Hey guys,
I don't know if anyone can help me but I've been studying by myself since the end of April for the September LSAT. We are already in August and my score seems to have improved very little. My diagnostic score was 146 and my highest has been 152. I find that when do a timed-section every day, I am able to get nearly 20/25 answers correct on LR section but when I do the actuall full-timed practice exam, I score sometimes as low as 10/25. I am not sure if there is a psychological reason behind this but I feel very disappointed that I spent so much time studying (like almost every day) until now and the results have been quite disappointing. I even cut my hours of work during the day so I can make extra time to study.
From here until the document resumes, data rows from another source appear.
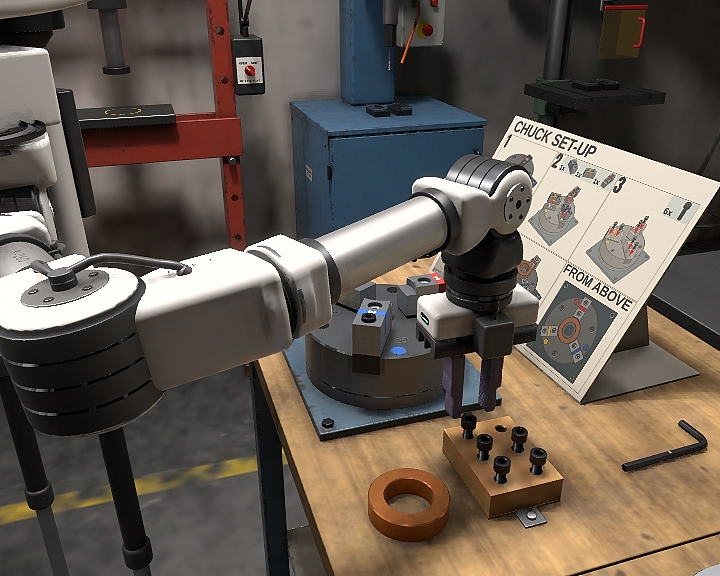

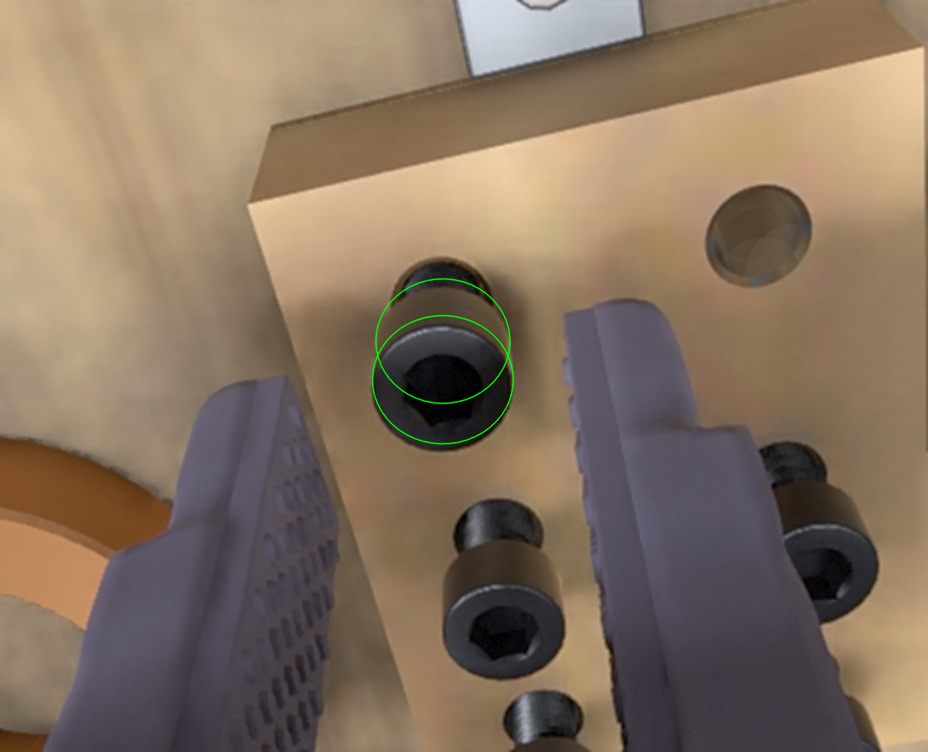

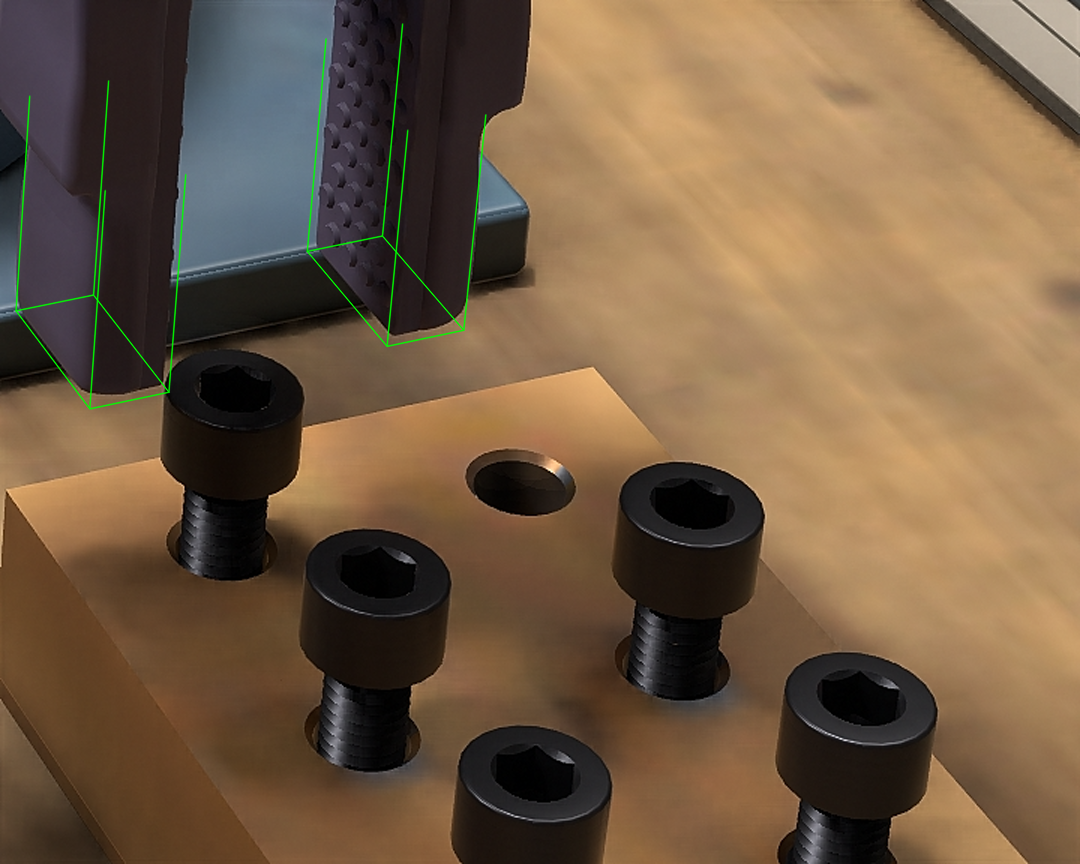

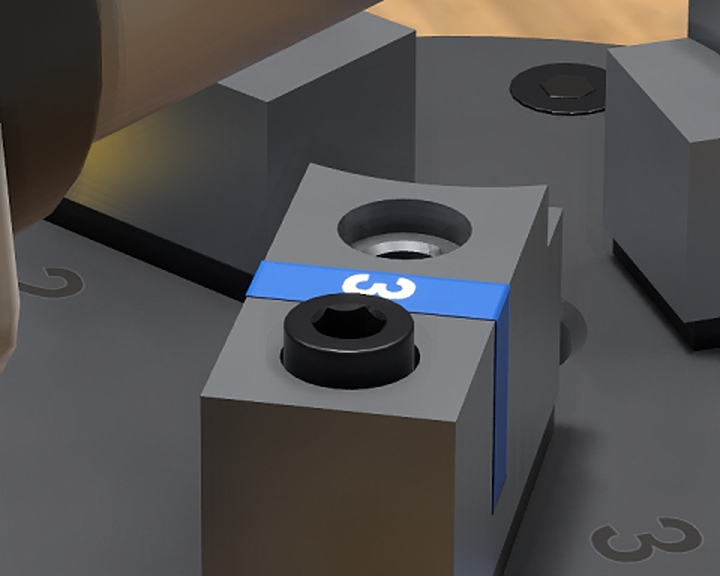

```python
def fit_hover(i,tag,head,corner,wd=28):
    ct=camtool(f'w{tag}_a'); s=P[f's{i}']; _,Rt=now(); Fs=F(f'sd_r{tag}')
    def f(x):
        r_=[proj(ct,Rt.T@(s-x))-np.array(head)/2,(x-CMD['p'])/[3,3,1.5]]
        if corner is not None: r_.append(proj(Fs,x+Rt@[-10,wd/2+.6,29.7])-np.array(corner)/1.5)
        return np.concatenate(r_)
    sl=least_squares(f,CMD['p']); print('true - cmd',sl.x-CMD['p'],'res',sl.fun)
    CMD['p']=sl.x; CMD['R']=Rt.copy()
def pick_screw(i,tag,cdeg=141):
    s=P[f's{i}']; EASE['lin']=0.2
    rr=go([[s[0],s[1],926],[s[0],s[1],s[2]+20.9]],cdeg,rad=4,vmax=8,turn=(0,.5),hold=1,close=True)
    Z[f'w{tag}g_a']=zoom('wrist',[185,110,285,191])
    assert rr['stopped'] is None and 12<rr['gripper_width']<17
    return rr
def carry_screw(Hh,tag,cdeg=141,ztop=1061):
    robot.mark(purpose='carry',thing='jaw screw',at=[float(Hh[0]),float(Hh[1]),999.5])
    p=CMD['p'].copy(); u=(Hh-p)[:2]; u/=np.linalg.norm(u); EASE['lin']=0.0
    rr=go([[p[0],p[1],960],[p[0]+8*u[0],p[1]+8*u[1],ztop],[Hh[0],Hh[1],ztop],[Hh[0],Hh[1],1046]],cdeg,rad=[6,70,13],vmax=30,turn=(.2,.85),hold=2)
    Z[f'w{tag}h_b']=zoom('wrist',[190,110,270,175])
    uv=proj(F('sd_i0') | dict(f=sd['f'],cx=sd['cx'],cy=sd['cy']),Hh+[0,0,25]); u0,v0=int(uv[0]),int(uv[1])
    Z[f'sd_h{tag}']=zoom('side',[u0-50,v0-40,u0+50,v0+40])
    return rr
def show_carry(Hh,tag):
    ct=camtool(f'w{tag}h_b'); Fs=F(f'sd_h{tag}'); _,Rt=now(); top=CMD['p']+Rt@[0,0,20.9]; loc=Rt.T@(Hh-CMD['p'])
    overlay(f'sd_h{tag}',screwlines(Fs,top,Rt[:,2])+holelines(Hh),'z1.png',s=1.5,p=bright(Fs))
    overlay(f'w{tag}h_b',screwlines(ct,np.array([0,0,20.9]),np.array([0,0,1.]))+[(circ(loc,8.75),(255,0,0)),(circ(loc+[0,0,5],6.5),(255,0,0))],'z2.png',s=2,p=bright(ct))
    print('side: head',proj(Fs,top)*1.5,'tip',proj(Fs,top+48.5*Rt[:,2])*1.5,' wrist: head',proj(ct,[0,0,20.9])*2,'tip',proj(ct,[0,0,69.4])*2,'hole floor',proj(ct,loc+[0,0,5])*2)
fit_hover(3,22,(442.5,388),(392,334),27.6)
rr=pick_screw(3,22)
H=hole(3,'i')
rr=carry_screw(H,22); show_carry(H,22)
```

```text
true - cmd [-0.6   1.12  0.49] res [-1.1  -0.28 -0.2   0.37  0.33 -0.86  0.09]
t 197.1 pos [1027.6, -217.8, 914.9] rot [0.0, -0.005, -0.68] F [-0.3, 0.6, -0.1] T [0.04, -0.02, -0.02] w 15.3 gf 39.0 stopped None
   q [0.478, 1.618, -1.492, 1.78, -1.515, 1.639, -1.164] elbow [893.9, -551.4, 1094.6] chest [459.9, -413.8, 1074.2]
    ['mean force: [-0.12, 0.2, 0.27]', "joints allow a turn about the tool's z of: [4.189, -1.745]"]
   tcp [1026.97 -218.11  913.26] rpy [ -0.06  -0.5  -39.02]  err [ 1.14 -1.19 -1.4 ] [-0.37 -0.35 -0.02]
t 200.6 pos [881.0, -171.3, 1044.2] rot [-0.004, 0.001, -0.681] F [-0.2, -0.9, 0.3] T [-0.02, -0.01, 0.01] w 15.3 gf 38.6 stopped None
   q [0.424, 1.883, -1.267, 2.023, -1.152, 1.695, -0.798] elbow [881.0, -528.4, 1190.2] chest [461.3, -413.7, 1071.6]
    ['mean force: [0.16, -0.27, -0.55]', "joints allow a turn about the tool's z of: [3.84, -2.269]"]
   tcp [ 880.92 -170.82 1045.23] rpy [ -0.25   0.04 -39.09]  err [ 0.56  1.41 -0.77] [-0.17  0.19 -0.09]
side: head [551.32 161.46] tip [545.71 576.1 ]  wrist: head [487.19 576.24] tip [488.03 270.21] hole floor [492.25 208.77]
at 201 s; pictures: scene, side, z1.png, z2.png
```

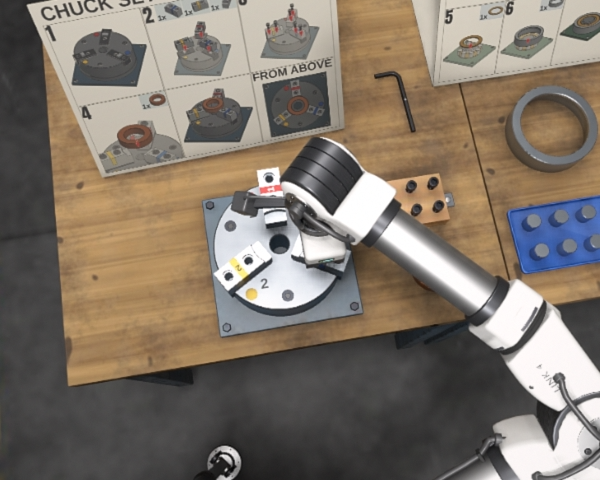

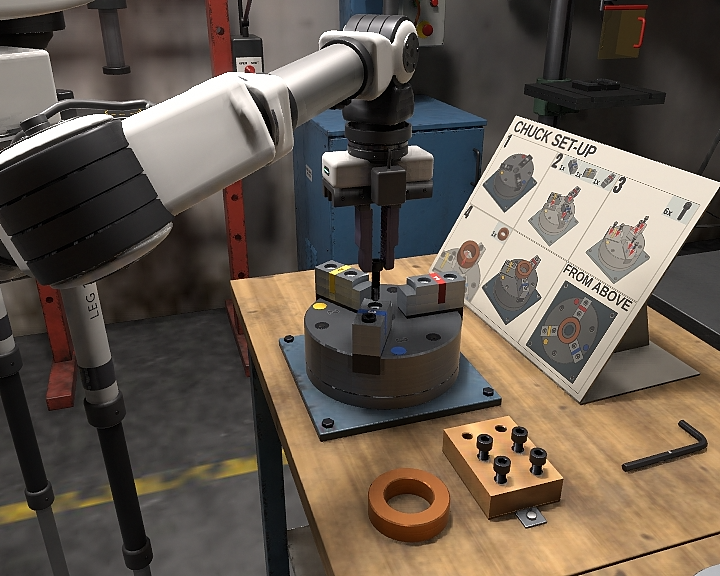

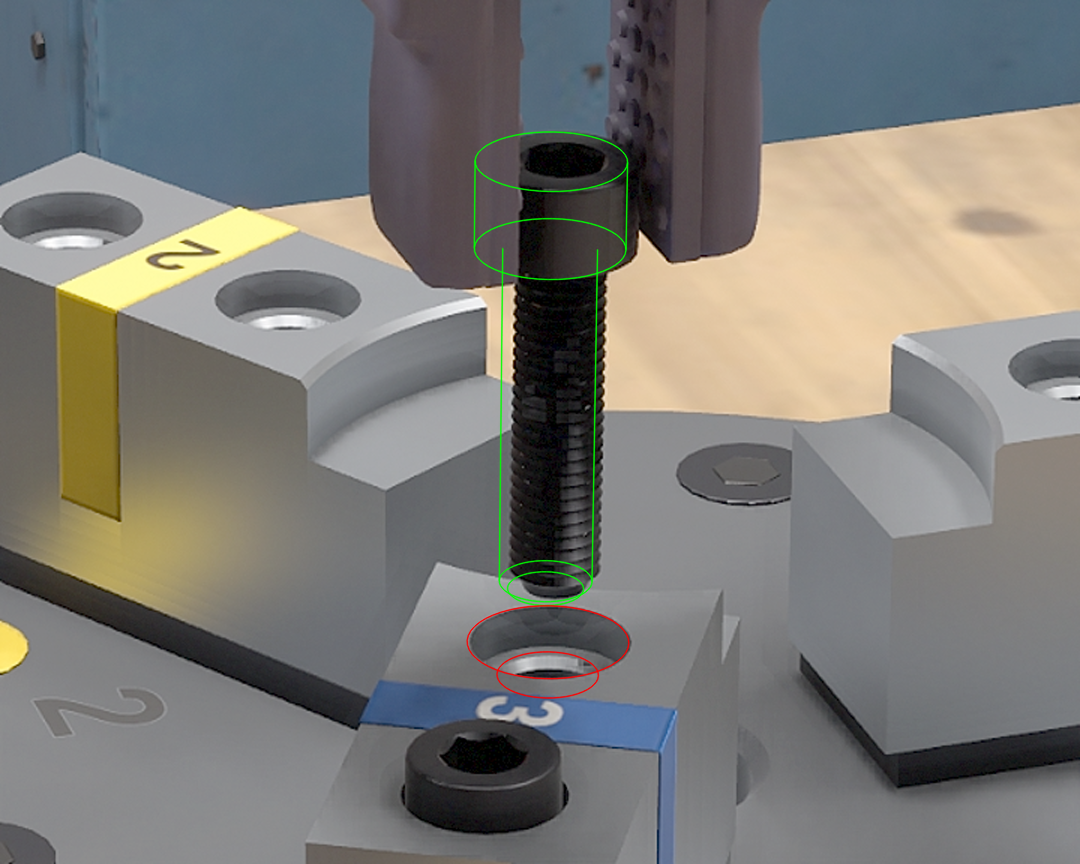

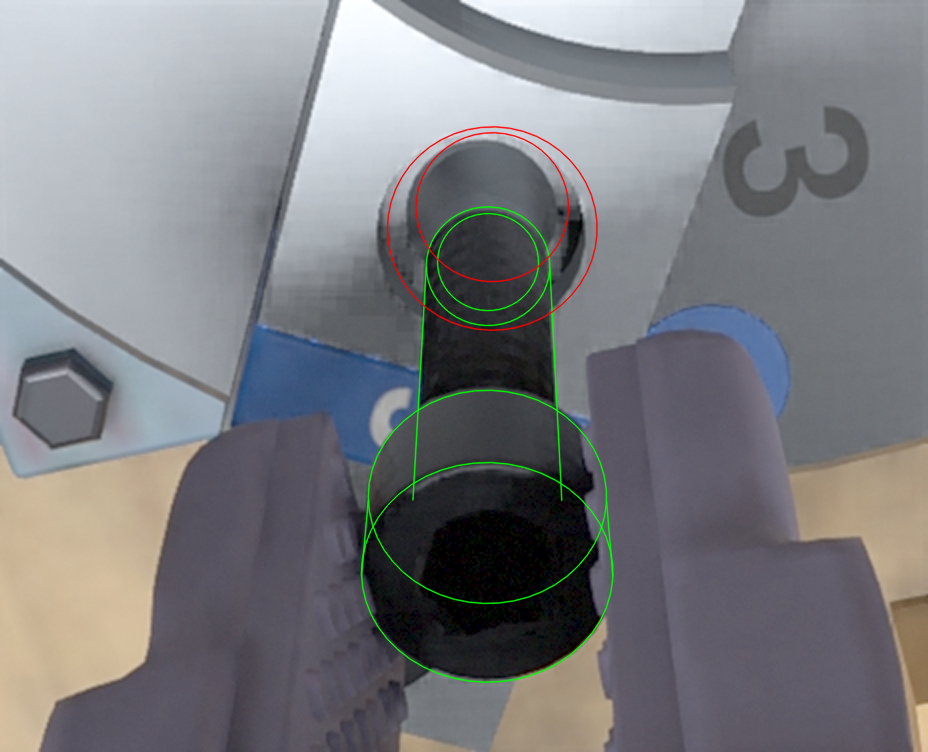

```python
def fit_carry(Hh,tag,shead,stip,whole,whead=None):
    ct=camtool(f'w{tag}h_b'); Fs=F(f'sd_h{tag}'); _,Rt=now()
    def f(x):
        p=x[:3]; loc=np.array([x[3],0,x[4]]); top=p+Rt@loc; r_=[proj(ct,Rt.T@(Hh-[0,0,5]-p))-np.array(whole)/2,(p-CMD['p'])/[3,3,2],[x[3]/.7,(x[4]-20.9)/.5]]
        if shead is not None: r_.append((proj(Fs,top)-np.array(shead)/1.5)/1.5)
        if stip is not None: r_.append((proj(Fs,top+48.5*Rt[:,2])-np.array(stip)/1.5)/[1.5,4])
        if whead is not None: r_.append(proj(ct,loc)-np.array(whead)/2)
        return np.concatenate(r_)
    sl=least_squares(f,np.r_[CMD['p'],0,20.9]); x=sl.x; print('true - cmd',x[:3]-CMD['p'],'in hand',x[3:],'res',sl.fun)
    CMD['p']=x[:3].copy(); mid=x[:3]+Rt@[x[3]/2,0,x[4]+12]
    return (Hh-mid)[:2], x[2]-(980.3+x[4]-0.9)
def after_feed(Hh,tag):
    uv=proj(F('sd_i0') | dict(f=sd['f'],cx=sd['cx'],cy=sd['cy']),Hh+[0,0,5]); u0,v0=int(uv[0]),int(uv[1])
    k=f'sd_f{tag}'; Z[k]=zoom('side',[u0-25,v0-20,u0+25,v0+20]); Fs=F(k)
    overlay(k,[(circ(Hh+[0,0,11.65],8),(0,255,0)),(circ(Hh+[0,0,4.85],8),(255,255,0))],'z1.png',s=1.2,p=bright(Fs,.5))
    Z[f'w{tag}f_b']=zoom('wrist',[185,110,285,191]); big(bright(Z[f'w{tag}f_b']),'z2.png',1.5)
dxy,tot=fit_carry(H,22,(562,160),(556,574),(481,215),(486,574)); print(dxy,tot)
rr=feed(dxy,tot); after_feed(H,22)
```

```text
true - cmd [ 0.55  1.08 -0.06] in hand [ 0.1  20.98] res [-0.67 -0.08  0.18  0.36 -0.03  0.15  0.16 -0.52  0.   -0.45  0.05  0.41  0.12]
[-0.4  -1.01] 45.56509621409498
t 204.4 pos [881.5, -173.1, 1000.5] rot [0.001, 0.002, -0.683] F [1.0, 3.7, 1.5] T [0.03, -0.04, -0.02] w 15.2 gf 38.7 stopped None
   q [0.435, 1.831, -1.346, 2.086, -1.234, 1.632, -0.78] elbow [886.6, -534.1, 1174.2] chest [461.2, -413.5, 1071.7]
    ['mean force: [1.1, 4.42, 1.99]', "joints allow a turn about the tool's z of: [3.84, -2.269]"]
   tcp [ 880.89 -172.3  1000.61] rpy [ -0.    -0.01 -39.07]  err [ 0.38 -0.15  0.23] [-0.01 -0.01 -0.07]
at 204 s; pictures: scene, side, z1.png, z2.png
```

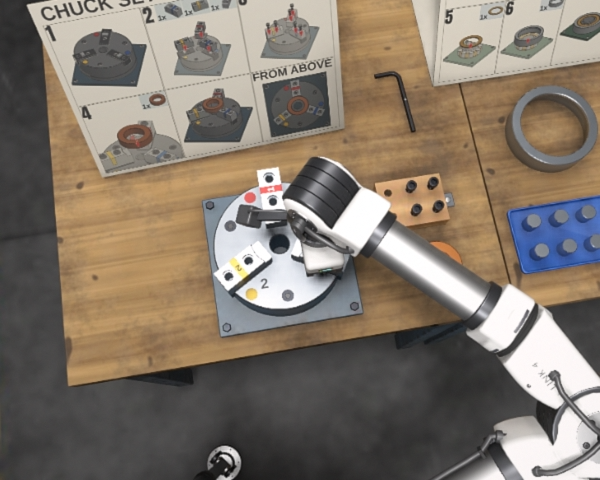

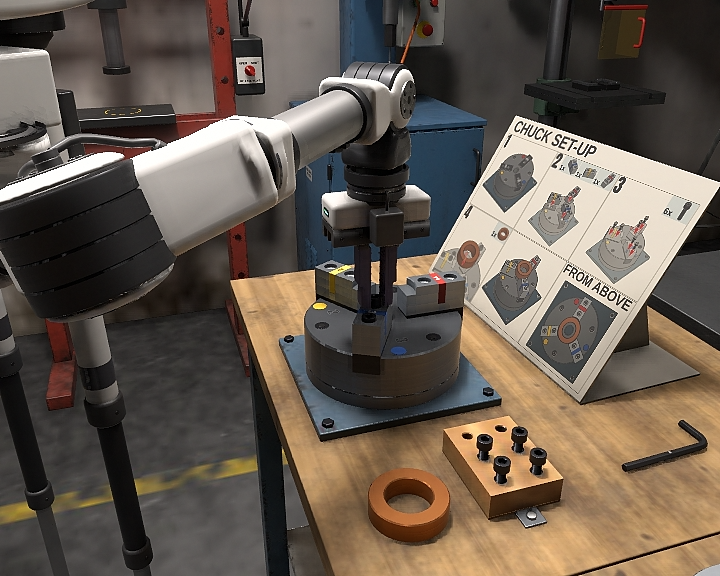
When I wanna do an exam, I feel like the sections are so doable but when I start the exam, the prospect of 5 full sections ahead just really demotivates me and I think this may lead to the significantly poorer performance at the end.
I have always wanted to study (in fact before I graduated high school) and my grades are good enough to get into the best school in Canada but I just feel like the LSAT for me has been a really big failure, something that I have not really yet experienced.
Idk if there is really something wrong with my studying: since I took the July LSAT, I modified my study schedule to include one full timed section every day with review of the incorrect answer choices as well review of the core material (I use Khan academy's material mostly, but do the tests on paper). I do this for three days and then take one full exam on the fourth day (with a non-scored section). Unfortunately, I cannot afford a full course with any of the famous institutions and I feel like even if I did, it wouldn't help because I feel like I have already covered so much and learned so much that they could teach very little new material, if anything.
I really do not want to give up but I feel like I should just cancel the September exam and rethink my future. This scares me because I know I am capable of 165+ score, and I know I already put a lot of effort and modified it to overcome my weaknesses. I have only thought of law and the blank prospects of my future without law just scares me. Has anyone experienced something similar, and overcome it? Any good suggestion will be appreciated.
Hey guys, do you guys think we can make a discussion thread for September LSAT takers?